貸し小屋でなく、自分たちで企画するライブハウスを作りたかった

--まず、duo Music Exchangeが誕生するきっかけを教えてください。

少し前の話になりますが、ユーミンの楽曲がすごくいいので、「外国の歌のうまいアーティストたちに彼女の曲を歌わせよう」という企画があったんですよ。そこで70〜80年代にアメリカでヒットしたアーティスト12組をピックアップして、全部アメリカでレコーディングをしたんです。レコーディングがあるごとに僕も渡米して、アーティストたちと話をしていたんですけれど、皆さんすごく日本びいきなんですね。「日本にまた行きたい」「日本でコンサートをやりたい」と。ただ、当時の日本の音楽業界では、大物で売れるアーティストしか商売にならないと考えるのが普通で、中堅というか、70〜80年代のアーティストを商売として考えるのはちょっとつらいかなと…。呼ぶからにはギャラも高いので大きな武道館とかアリーナでやらなきゃいけない。でもその分、やっぱりお客さんが入らないので、興行を打つと多分失敗するだろう、ということでなかなかやらなかった。逆に、既存のライブハウスはほとんどが「貸し小屋」なので、基本的には自分たちがアーティストを紹介することはまずない。ただ、レコーディング最中に、彼らの話しを聞くと「ギャラなんか少なくてもいいよ。日本でできるのならすごくいいよ」なんて話がありました。それがDUOを始める1年ぐらい前ですね。

--そうした話が実際の開業につながる訳ですね。

そうです。先ほどお話ししたようなアーティストとの話が頭の中に入っていたところに、ケンコーポレーションさんがON AIR EASTを改造して3階建てにして、「1階は貸します」という形のお話があったときに考えました。自分でやれば、自分で呼んでリスクも自分で持って、自分がビジネスとしてもうまく行くかいかないかということを。結論も出せるのですぐにいいんじゃないかと(笑)。そこで、リスク承知で「いいですよ」と伝えて、それでやることになりました。そのときの結論としては、とにかく自分がすごく音楽が好きで育ってきたので、自分が好きな音楽をやれる、自分が好きだということは世の中にもいっぱい好きな人がいるんじゃないかということで始めました。それで初日がクリストファー・クロスで2週間ぐらいやって、その後海外のアーティストをいろいろ呼びました。ほかのライブハウスは貸し小屋がほとんどでしたが、自分たちで企画して自分たちで発信していく、そういう意識を強く持ったライブハウスとしてスタートしたのがDUOのスタートですね。

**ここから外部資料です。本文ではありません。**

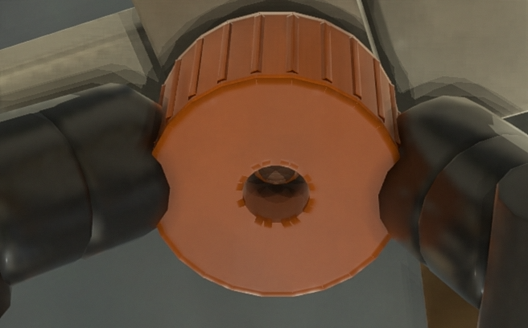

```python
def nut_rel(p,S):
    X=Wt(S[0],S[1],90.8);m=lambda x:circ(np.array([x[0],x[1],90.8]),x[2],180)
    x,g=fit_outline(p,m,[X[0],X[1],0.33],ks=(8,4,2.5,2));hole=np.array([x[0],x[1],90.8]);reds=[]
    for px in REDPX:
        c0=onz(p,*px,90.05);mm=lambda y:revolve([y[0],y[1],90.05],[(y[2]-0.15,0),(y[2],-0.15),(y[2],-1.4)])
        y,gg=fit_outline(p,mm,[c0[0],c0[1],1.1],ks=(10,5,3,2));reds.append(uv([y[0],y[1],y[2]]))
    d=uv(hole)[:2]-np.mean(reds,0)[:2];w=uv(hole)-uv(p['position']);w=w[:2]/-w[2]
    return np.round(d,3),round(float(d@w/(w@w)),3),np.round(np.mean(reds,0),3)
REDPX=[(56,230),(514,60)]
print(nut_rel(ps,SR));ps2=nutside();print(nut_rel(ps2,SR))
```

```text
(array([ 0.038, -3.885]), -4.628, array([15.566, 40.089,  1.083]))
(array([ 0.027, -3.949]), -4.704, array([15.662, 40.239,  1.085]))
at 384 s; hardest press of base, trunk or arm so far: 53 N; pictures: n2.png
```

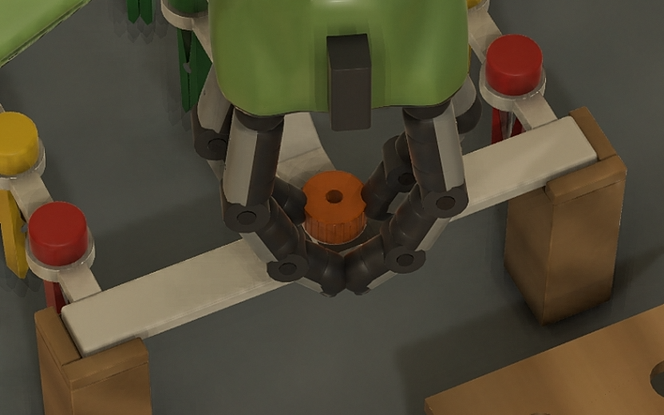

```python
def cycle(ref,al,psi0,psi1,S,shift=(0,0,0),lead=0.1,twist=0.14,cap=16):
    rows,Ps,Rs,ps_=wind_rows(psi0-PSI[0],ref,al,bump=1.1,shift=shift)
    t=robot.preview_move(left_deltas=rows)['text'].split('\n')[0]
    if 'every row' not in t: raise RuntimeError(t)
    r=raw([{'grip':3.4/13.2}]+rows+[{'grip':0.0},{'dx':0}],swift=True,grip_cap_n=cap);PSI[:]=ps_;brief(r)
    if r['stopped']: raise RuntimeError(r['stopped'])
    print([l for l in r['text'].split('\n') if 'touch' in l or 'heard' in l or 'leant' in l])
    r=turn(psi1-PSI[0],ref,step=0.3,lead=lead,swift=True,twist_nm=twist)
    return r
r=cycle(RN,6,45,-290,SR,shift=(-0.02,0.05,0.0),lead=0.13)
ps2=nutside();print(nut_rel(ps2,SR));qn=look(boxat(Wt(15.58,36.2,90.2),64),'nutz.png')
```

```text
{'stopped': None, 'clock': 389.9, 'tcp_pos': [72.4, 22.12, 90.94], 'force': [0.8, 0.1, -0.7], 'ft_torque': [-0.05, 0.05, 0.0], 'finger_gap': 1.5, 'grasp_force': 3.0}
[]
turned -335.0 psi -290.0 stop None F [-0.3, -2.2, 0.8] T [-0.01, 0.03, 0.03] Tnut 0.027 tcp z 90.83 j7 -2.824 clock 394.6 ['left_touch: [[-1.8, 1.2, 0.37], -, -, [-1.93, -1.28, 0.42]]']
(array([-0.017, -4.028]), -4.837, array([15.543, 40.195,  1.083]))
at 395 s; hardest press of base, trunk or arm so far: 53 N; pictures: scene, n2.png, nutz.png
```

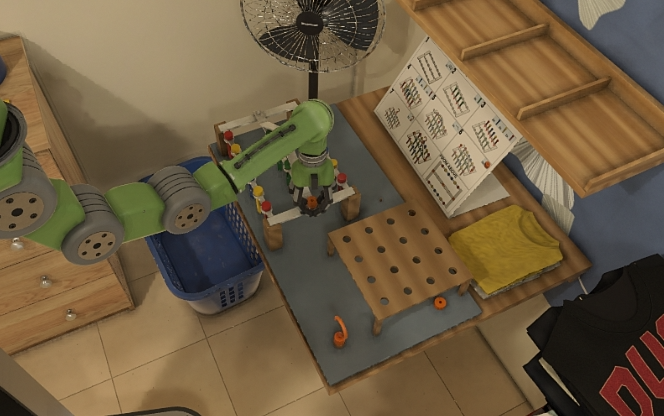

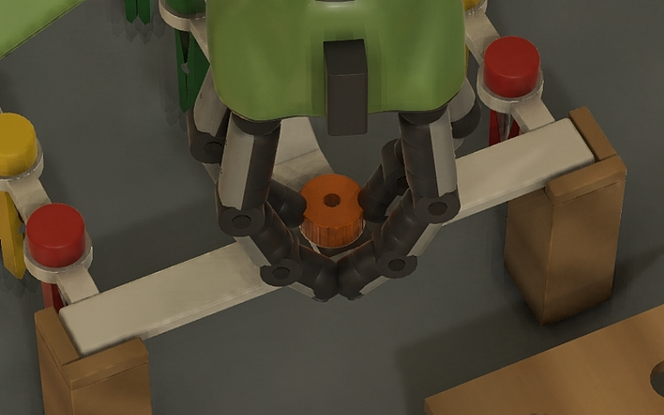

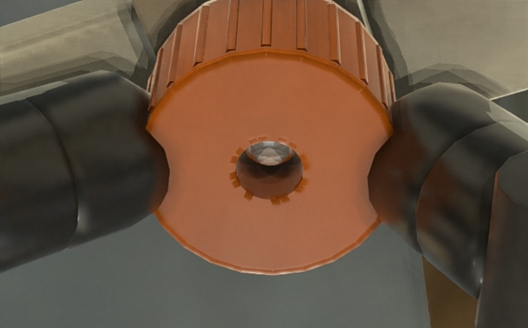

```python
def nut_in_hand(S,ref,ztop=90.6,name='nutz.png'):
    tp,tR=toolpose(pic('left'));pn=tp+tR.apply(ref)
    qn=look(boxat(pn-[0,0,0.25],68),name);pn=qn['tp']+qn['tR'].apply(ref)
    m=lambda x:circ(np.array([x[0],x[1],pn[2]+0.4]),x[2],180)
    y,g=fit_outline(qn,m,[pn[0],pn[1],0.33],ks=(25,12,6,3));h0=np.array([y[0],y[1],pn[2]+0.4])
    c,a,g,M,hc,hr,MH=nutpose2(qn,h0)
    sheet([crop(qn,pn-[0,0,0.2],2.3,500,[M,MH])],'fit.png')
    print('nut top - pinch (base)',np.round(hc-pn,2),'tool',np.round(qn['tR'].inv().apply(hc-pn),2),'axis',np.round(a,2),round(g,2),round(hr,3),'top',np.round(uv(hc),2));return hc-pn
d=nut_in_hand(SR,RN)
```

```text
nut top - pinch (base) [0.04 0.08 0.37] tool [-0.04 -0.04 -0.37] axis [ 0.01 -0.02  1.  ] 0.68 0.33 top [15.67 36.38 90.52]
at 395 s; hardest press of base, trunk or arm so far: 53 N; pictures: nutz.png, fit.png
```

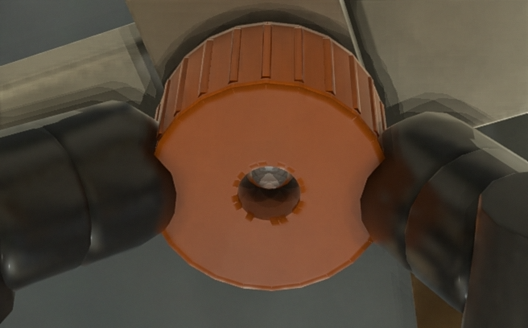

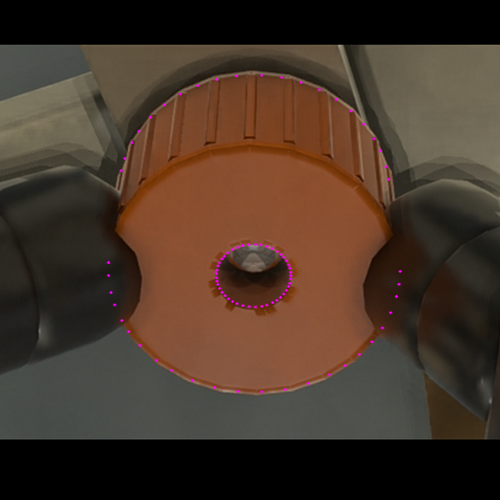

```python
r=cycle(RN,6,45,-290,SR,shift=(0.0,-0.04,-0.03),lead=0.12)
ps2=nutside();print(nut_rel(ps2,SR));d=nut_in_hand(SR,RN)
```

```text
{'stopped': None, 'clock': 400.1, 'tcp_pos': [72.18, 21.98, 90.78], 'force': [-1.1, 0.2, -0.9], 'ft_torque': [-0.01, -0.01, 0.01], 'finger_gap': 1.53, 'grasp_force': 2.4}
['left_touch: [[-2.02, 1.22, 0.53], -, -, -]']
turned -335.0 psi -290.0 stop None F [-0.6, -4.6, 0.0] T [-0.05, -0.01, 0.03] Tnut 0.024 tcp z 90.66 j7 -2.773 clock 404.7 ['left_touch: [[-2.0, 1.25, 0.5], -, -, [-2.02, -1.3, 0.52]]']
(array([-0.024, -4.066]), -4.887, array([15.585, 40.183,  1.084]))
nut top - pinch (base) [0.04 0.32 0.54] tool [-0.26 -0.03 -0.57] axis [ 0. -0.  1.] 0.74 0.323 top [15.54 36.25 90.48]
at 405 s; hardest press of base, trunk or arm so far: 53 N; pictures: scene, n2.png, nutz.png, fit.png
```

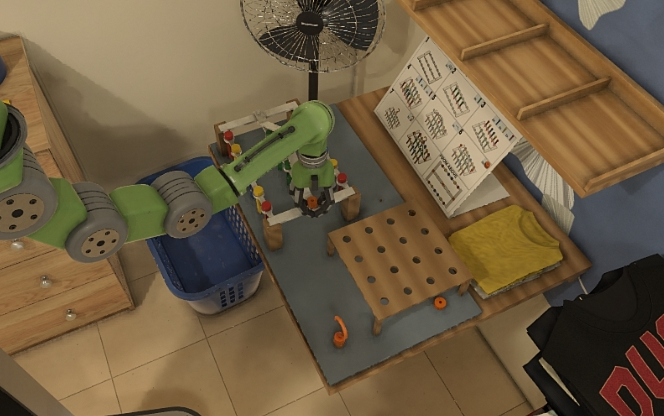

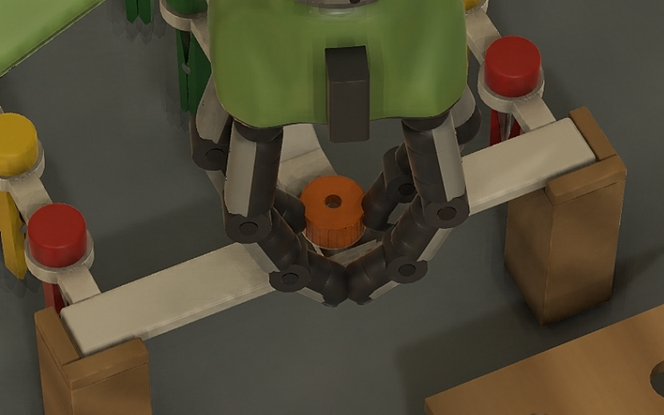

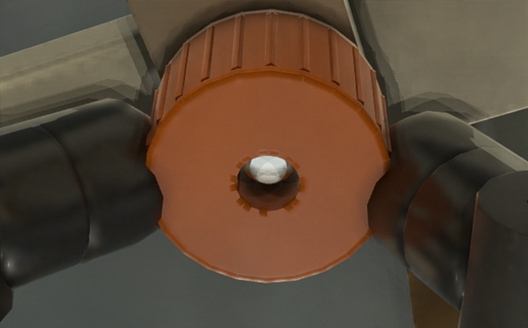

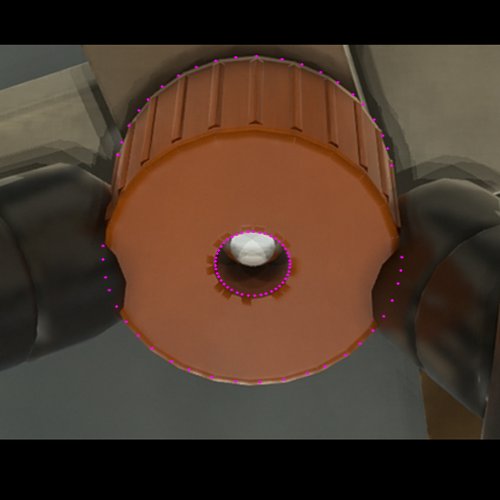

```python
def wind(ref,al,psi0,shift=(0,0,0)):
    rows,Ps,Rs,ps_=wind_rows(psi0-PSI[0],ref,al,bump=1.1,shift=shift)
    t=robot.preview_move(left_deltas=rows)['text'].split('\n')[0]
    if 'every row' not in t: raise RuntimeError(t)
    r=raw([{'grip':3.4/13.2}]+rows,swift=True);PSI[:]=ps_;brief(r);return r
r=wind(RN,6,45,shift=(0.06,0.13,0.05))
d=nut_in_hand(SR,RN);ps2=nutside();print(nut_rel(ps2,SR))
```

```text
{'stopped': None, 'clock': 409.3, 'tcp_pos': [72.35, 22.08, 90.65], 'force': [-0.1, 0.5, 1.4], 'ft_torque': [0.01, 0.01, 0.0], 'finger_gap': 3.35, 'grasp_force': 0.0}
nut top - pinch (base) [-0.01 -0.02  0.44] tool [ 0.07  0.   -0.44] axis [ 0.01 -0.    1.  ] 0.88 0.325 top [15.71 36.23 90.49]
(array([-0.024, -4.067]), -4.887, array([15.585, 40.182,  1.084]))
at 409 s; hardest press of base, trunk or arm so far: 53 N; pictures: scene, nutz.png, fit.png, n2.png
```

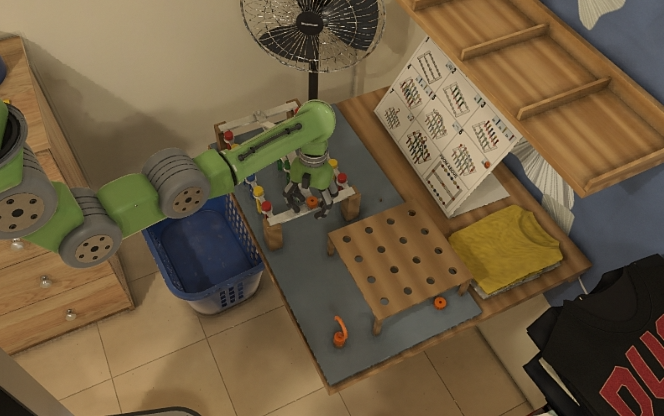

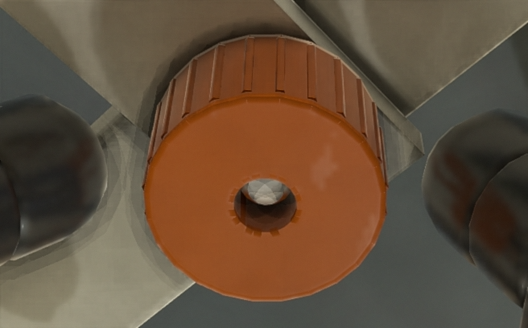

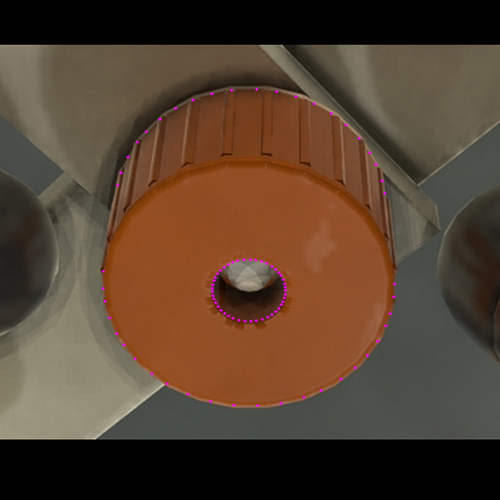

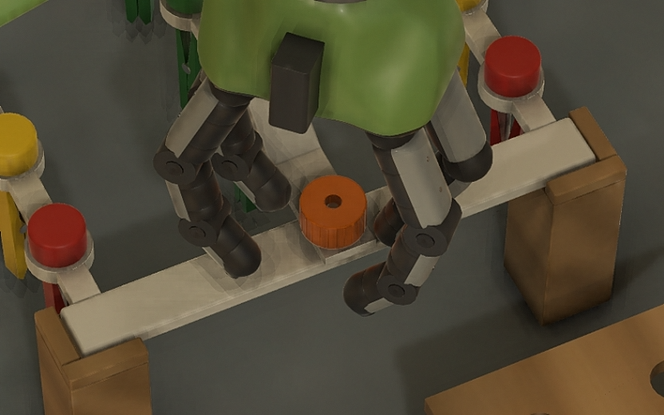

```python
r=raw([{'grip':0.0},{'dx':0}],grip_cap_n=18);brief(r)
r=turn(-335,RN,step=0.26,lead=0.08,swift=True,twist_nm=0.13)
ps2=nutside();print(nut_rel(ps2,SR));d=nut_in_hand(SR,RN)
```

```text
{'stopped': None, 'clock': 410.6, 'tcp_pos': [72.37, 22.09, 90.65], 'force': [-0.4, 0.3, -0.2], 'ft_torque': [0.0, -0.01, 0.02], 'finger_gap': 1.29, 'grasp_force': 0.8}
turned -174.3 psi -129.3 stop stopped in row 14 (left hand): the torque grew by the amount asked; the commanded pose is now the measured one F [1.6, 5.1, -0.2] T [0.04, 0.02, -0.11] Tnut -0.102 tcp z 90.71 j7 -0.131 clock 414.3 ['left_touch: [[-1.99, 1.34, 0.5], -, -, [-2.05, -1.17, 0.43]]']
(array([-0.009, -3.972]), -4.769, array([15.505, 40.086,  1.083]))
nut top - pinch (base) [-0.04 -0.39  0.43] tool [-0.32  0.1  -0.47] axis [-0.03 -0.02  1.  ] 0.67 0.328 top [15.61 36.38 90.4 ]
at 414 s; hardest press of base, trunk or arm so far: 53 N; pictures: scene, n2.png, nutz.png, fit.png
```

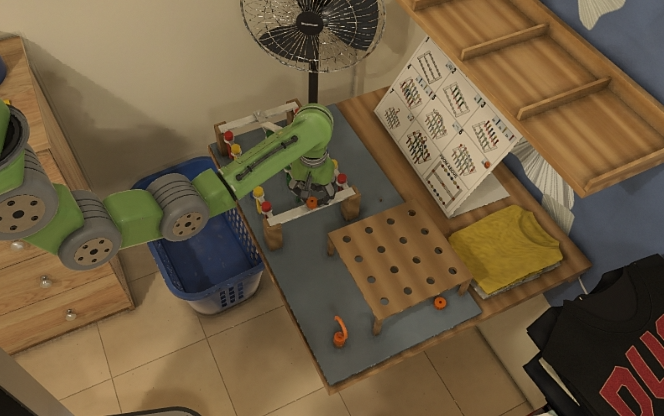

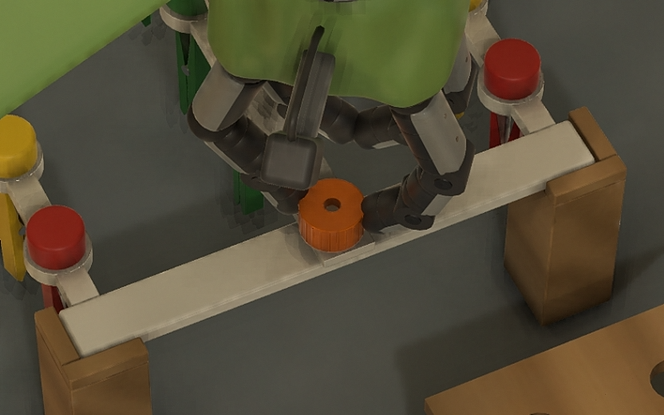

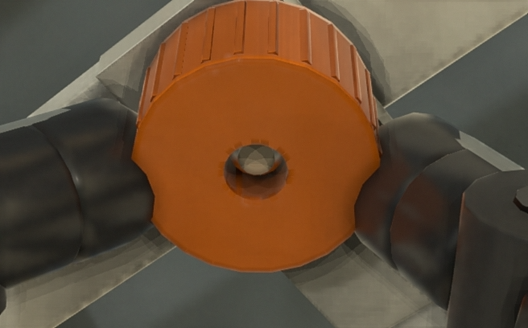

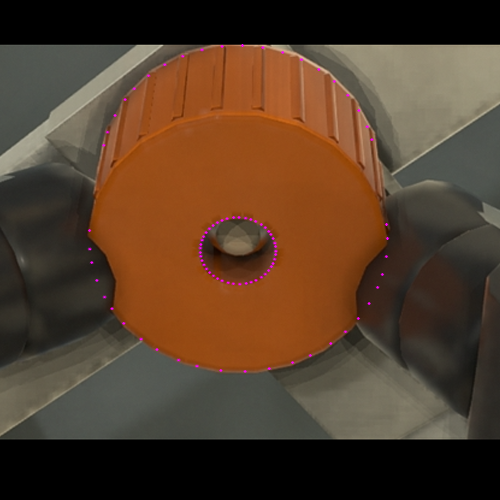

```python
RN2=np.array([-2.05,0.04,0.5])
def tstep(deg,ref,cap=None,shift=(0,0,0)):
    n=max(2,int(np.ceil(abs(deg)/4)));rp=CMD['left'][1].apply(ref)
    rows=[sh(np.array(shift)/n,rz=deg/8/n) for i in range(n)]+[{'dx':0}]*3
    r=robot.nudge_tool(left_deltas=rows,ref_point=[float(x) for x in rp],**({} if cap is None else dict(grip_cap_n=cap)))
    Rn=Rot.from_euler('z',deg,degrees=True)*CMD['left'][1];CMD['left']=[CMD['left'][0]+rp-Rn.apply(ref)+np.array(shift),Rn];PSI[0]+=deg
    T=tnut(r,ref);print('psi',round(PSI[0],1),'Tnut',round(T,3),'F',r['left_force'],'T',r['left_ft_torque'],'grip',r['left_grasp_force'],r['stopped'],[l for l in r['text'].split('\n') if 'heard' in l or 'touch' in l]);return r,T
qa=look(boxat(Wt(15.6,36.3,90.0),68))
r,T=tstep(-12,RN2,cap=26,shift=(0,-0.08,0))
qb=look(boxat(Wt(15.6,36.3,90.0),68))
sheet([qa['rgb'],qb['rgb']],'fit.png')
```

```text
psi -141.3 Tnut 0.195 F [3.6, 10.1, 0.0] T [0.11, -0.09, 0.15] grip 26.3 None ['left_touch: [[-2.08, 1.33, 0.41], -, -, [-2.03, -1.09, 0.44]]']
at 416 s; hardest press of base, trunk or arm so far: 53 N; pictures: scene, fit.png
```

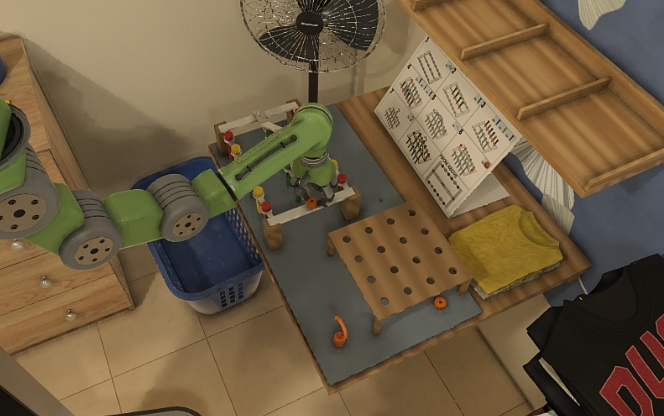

--こういう小屋があったらいいなという考えはありましたか?

自分は音楽業界ですけれど、ライブハウス業界の人間ではないので、そこはあまり考えなかったんですよ。何とかなるんじゃないかと(笑)。それで結局、敷金だとか内装制作費とか音響とか。音響も「バーテック」というのが12本入っているスピーカーが24個吊ってあるんですけれど、実際多すぎちゃって、本来はその4分の1でよかったんですけれどね(笑)。でも、確かに音響の評判はすごく良かった。ですから最初にクリストファー・クロスが来たときも音響に関してはまったく問題ないという風に言われました。

--渋谷の街とのマッチングで確信とか不安はありましたか?

不安はないですけれど、ON AIR EASTというのはその当時から有名だったんですね。それでON AIR EASTが改築してこうなるよって聞いたときには場所的にはまったく問題ないと。渋谷の環境というのは、音楽の発信地であり、中心地なので素晴らしいところでできるということで、逆にありがたいという気持ちで、駆け引きもなくすぐに決めました。金額とかも家賃とかも向こうの言い値で決めましたね。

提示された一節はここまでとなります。